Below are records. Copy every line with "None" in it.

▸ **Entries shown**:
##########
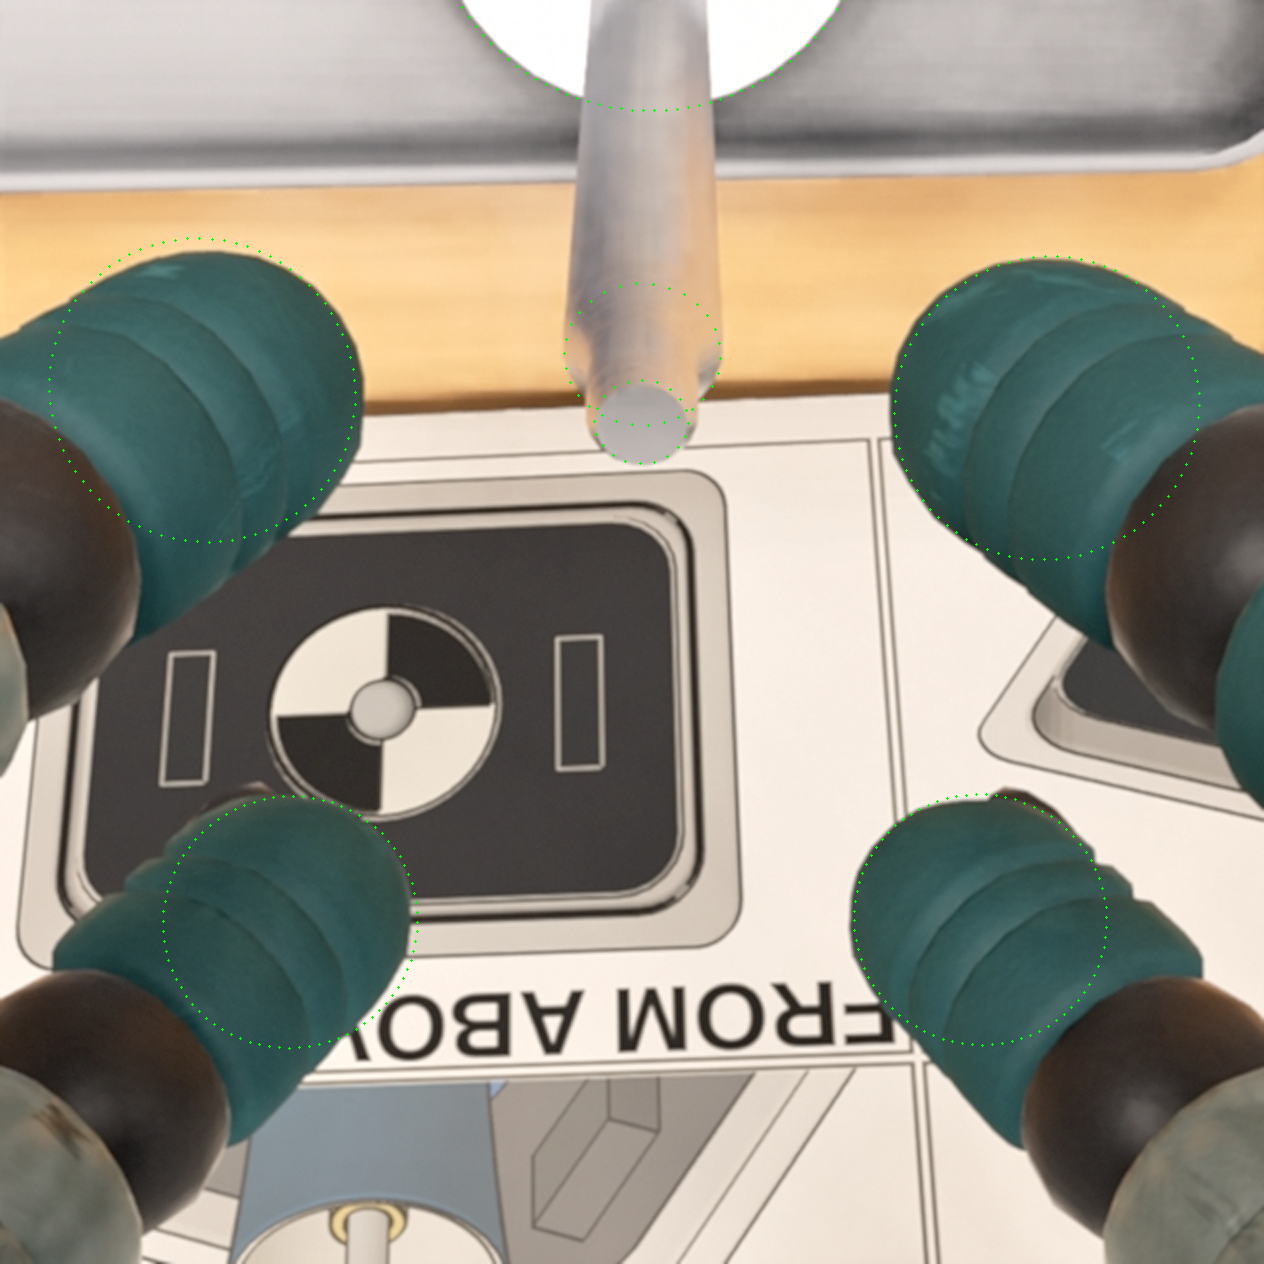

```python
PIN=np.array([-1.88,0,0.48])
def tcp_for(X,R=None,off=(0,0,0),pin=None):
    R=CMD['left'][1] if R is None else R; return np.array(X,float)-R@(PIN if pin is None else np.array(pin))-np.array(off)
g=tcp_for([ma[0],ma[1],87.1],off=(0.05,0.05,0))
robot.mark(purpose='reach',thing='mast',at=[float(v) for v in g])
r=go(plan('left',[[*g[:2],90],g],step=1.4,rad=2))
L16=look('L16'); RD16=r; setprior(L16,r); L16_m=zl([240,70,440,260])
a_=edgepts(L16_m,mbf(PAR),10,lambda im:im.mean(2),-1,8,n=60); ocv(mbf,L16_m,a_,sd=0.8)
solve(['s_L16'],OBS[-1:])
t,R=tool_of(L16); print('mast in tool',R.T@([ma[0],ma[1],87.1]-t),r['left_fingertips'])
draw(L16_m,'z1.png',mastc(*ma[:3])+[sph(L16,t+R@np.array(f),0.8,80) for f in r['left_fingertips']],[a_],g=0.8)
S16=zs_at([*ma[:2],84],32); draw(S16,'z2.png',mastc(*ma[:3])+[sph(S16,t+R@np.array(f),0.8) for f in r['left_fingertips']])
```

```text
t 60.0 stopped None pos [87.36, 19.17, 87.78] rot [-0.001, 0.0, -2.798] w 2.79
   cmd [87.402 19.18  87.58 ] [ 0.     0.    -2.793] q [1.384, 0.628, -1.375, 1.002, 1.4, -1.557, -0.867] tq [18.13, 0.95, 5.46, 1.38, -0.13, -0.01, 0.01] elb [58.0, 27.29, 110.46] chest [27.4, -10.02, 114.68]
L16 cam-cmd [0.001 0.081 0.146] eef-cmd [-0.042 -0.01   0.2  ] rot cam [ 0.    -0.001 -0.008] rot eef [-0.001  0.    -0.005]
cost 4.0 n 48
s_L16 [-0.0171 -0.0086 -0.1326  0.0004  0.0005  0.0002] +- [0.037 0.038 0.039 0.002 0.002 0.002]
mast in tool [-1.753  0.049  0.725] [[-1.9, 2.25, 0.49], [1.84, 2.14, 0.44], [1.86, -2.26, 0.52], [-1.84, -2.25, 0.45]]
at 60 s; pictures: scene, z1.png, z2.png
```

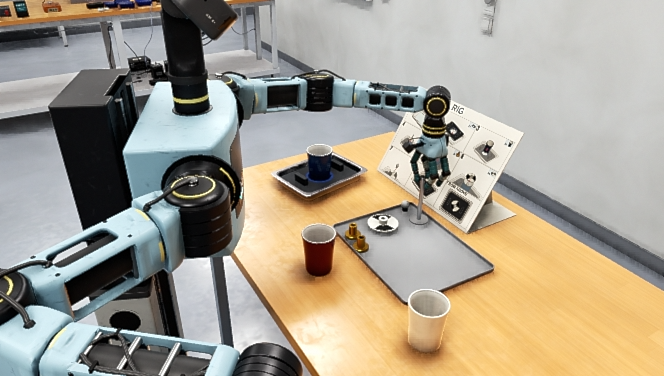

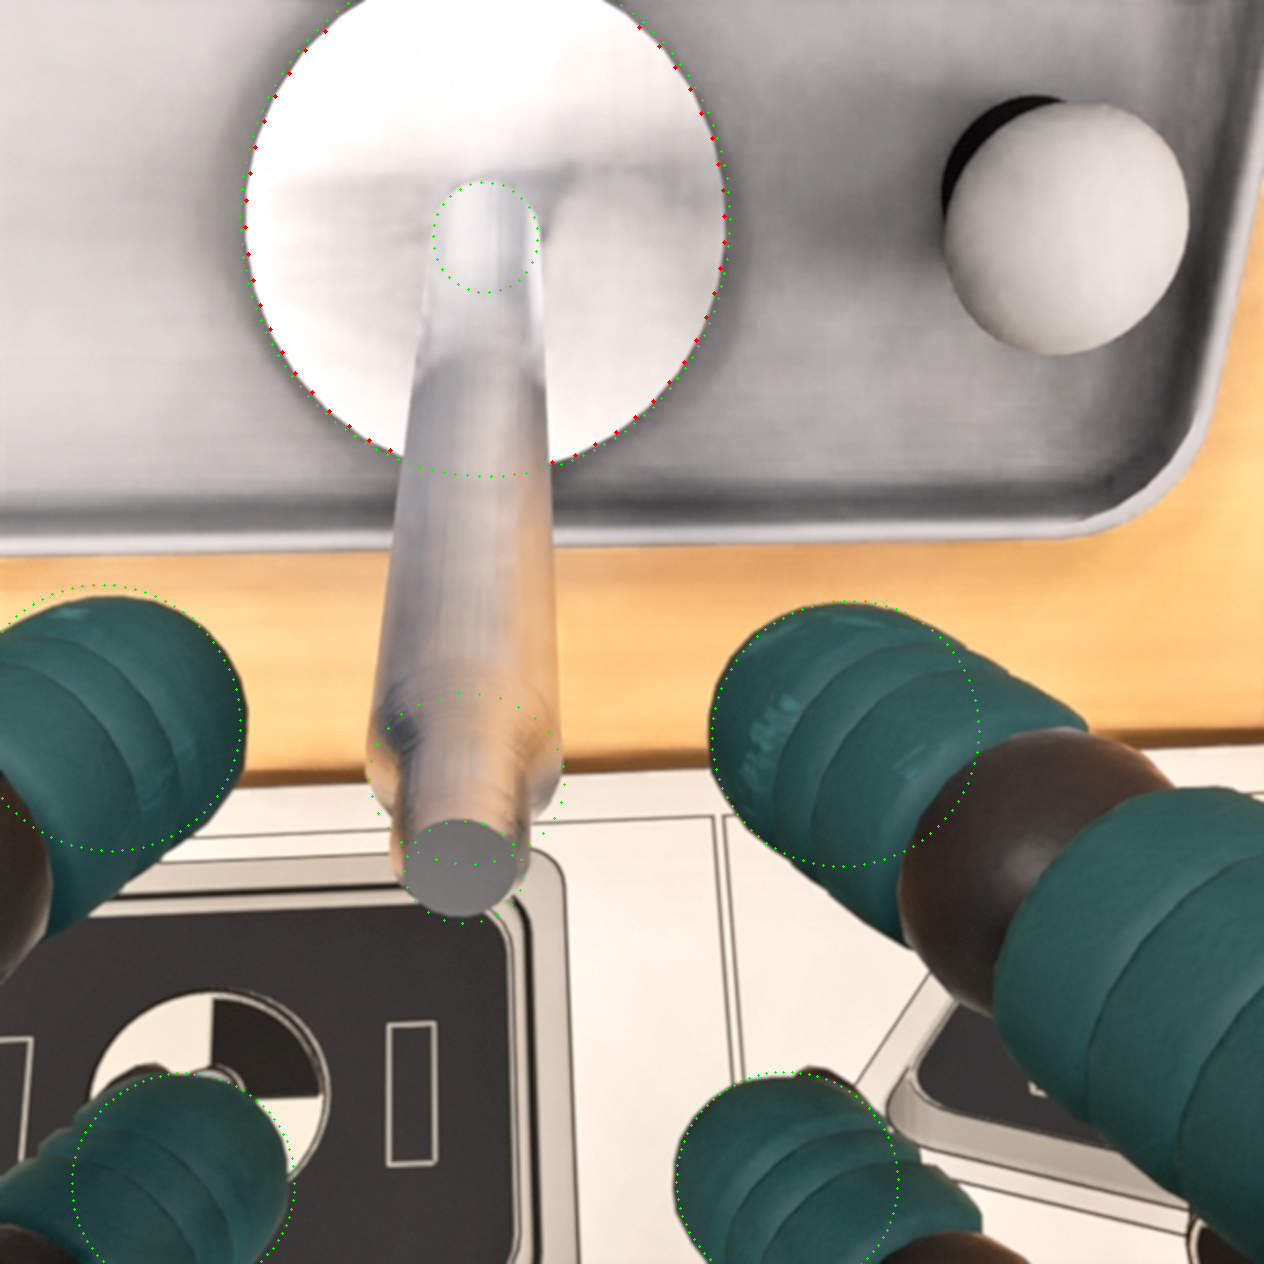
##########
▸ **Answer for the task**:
def tcp_for(X,R=None,off=(0,0,0),pin=None):
    R=CMD['left'][1] if R is None else R; return np.array(X,float)-R@(PIN if pin is None else np.array(pin))-np.array(off)
t 60.0 stopped None pos [87.36, 19.17, 87.78] rot [-0.001, 0.0, -2.798] w 2.79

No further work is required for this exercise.